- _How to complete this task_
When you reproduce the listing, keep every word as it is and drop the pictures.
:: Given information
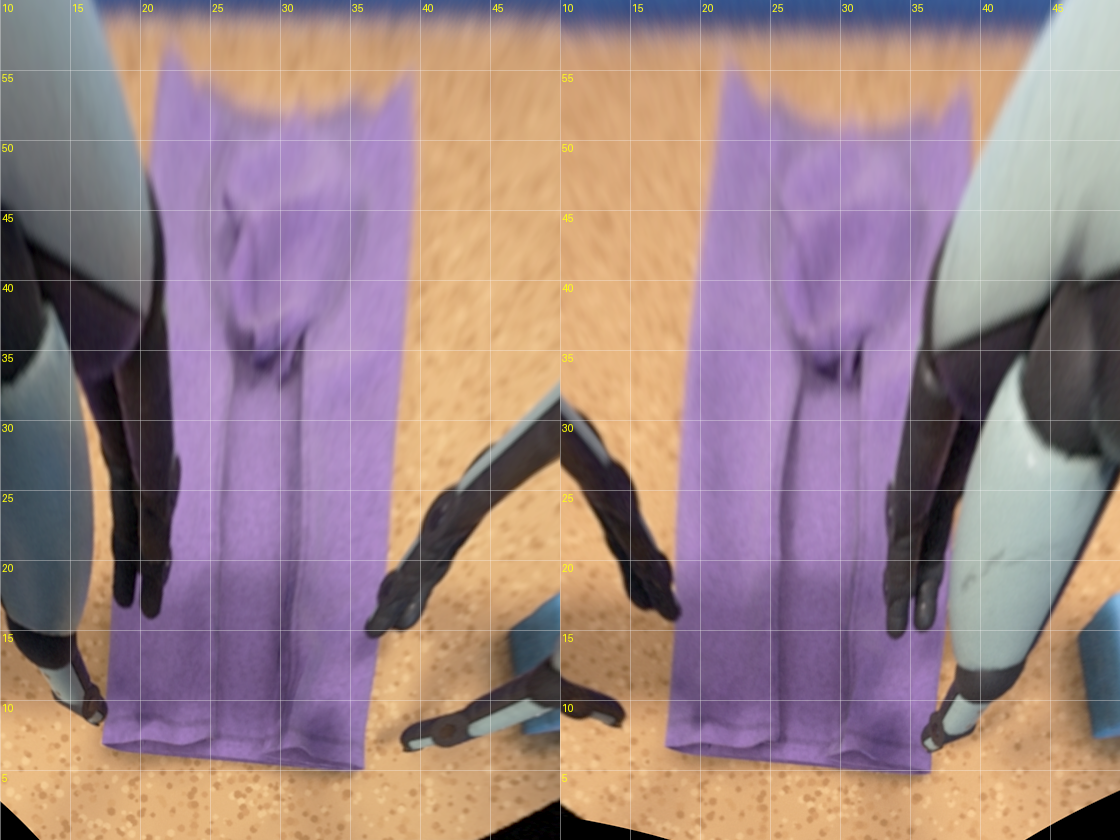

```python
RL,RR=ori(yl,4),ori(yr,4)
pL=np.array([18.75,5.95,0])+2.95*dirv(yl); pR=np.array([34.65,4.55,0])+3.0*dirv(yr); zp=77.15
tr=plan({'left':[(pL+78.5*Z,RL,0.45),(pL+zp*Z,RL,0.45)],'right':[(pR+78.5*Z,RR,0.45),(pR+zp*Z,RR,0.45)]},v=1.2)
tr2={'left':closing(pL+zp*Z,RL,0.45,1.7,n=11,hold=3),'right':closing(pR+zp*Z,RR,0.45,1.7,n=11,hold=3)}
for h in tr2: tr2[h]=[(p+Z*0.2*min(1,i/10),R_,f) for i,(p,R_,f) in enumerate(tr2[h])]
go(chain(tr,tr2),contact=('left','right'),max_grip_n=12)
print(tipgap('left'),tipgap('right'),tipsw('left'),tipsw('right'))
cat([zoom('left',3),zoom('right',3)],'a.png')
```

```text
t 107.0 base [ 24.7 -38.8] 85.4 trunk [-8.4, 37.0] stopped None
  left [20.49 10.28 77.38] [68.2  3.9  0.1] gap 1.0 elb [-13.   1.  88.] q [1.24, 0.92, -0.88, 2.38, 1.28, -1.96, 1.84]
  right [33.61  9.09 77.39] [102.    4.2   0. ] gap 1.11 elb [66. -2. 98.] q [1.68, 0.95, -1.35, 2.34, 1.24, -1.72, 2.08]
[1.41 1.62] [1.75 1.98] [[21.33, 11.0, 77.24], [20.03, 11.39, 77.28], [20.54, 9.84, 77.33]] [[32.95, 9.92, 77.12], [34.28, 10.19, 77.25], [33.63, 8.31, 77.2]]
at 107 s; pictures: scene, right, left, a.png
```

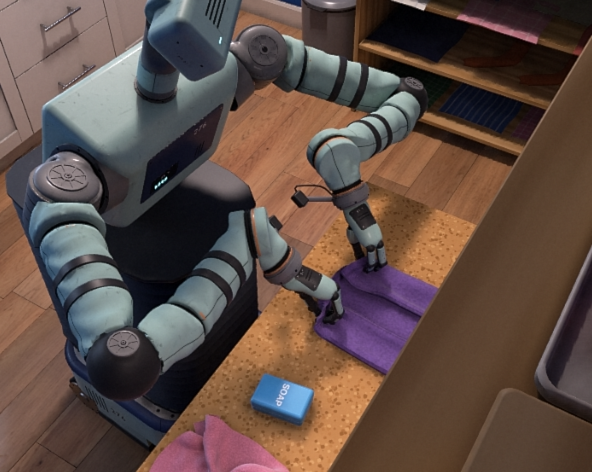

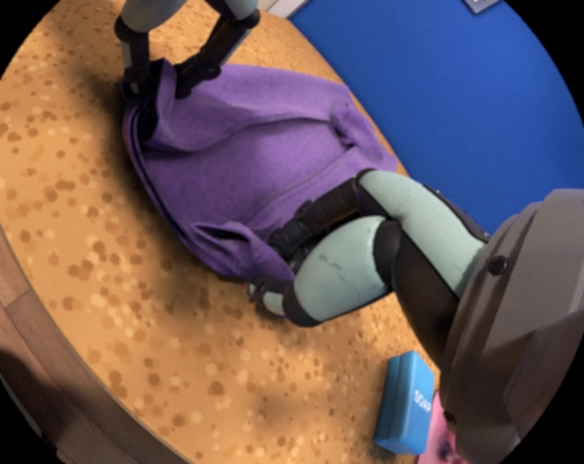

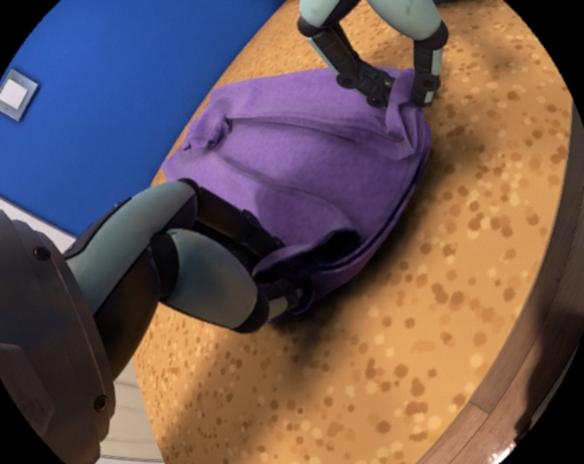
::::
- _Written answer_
```python
RL,RR=ori(yl,4),ori(yr,4)
pL=np.array([18.75,5.95,0])+2.95*dirv(yl); pR=np.array([34.65,4.55,0])+3.0*dirv(yr); zp=77.15
tr=plan({'left':[(pL+78.5*Z,RL,0.45),(pL+zp*Z,RL,0.45)],'right':[(pR+78.5*Z,RR,0.45),(pR+zp*Z,RR,0.45)]},v=1.2)
tr2={'left':closing(pL+zp*Z,RL,0.45,1.7,n=11,hold=3),'right':closing(pR+zp*Z,RR,0.45,1.7,n=11,hold=3)}
for h in tr2: tr2[h]=[(p+Z*0.2*min(1,i/10),R_,f) for i,(p,R_,f) in enumerate(tr2[h])]
go(chain(tr,tr2),contact=('left','right'),max_grip_n=12)
print(tipgap('left'),tipgap('right'),tipsw('left'),tipsw('right'))
cat([zoom('left',3),zoom('right',3)],'a.png')
```

```text
t 107.0 base [ 24.7 -38.8] 85.4 trunk [-8.4, 37.0] stopped None
  left [20.49 10.28 77.38] [68.2  3.9  0.1] gap 1.0 elb [-13.   1.  88.] q [1.24, 0.92, -0.88, 2.38, 1.28, -1.96, 1.84]
  right [33.61  9.09 77.39] [102.    4.2   0. ] gap 1.11 elb [66. -2. 98.] q [1.68, 0.95, -1.35, 2.34, 1.24, -1.72, 2.08]
[1.41 1.62] [1.75 1.98] [[21.33, 11.0, 77.24], [20.03, 11.39, 77.28], [20.54, 9.84, 77.33]] [[32.95, 9.92, 77.12], [34.28, 10.19, 77.25], [33.63, 8.31, 77.2]]
at 107 s; pictures: scene, right, left, a.png
```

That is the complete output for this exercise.